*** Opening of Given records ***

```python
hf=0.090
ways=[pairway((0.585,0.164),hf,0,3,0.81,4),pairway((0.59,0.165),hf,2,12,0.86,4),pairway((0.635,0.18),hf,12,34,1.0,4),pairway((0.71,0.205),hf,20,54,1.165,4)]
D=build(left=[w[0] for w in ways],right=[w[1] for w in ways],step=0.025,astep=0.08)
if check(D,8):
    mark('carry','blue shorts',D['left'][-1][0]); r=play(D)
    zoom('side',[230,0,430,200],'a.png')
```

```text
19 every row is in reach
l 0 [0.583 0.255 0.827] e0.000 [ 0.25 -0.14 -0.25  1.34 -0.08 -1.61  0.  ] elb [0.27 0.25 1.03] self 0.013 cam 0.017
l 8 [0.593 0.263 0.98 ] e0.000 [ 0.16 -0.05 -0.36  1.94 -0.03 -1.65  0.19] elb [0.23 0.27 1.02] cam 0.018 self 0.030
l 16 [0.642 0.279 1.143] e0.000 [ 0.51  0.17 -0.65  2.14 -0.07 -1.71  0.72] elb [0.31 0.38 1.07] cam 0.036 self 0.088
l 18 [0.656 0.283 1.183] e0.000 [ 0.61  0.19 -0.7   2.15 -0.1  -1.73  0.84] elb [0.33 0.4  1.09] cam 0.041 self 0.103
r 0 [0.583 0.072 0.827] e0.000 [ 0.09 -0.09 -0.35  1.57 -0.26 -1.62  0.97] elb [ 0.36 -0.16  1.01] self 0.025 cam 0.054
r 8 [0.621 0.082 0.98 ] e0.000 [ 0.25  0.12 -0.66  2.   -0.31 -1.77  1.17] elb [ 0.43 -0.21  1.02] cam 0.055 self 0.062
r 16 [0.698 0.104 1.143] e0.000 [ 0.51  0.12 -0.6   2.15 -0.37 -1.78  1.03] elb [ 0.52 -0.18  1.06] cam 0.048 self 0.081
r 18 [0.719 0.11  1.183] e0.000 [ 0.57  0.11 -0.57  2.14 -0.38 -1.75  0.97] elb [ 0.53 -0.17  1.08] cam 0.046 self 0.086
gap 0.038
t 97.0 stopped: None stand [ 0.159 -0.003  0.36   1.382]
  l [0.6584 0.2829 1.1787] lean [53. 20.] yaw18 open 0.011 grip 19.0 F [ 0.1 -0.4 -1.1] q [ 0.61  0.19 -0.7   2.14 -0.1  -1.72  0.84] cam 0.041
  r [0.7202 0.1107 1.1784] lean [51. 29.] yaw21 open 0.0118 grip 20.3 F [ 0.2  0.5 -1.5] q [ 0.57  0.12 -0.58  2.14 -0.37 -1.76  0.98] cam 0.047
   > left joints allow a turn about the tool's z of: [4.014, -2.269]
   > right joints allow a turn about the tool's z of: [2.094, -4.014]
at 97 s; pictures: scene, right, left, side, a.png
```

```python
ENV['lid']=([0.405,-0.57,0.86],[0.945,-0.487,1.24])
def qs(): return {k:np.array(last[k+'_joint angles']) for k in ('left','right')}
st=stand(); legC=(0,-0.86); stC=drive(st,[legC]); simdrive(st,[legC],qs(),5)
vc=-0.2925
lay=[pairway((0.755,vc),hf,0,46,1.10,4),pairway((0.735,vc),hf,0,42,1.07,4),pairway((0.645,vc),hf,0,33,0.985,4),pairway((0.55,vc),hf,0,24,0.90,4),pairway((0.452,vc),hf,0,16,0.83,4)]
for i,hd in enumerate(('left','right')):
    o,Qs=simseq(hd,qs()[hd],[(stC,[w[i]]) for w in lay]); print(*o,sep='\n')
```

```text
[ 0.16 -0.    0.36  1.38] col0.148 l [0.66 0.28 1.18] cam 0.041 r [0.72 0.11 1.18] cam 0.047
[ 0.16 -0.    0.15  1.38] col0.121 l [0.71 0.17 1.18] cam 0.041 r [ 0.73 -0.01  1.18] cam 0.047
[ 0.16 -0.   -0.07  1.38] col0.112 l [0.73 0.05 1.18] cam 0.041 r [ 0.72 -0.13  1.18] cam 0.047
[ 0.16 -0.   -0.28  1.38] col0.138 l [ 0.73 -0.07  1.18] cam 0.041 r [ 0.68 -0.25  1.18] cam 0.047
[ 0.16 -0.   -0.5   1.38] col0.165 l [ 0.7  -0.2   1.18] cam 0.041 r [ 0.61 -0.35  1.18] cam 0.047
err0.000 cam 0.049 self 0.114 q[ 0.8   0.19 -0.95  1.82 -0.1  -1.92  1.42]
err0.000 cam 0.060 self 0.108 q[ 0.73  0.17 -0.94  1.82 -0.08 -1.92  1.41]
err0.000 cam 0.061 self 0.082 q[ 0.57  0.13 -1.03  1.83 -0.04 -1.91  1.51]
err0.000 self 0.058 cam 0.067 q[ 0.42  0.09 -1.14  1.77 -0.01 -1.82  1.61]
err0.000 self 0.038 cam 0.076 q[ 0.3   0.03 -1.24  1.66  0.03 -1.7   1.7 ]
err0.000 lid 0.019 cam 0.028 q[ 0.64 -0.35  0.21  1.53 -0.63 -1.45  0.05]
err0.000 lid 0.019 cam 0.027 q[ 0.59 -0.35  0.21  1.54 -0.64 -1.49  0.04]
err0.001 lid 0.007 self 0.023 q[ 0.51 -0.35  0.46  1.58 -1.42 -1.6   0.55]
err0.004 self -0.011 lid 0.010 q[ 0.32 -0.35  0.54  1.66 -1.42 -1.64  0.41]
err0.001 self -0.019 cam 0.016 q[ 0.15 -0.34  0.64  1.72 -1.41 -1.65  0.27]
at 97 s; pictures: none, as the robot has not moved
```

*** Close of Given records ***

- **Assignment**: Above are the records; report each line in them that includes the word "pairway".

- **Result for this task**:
ways=[pairway((0.585,0.164),hf,0,3,0.81,4),pairway((0.59,0.165),hf,2,12,0.86,4),pairway((0.635,0.18),hf,12,34,1.0,4),pairway((0.71,0.205),hf,20,54,1.165,4)]
lay=[pairway((0.755,vc),hf,0,46,1.10,4),pairway((0.735,vc),hf,0,42,1.07,4),pairway((0.645,vc),hf,0,33,0.985,4),pairway((0.55,vc),hf,0,24,0.90,4),pairway((0.452,vc),hf,0,16,0.83,4)]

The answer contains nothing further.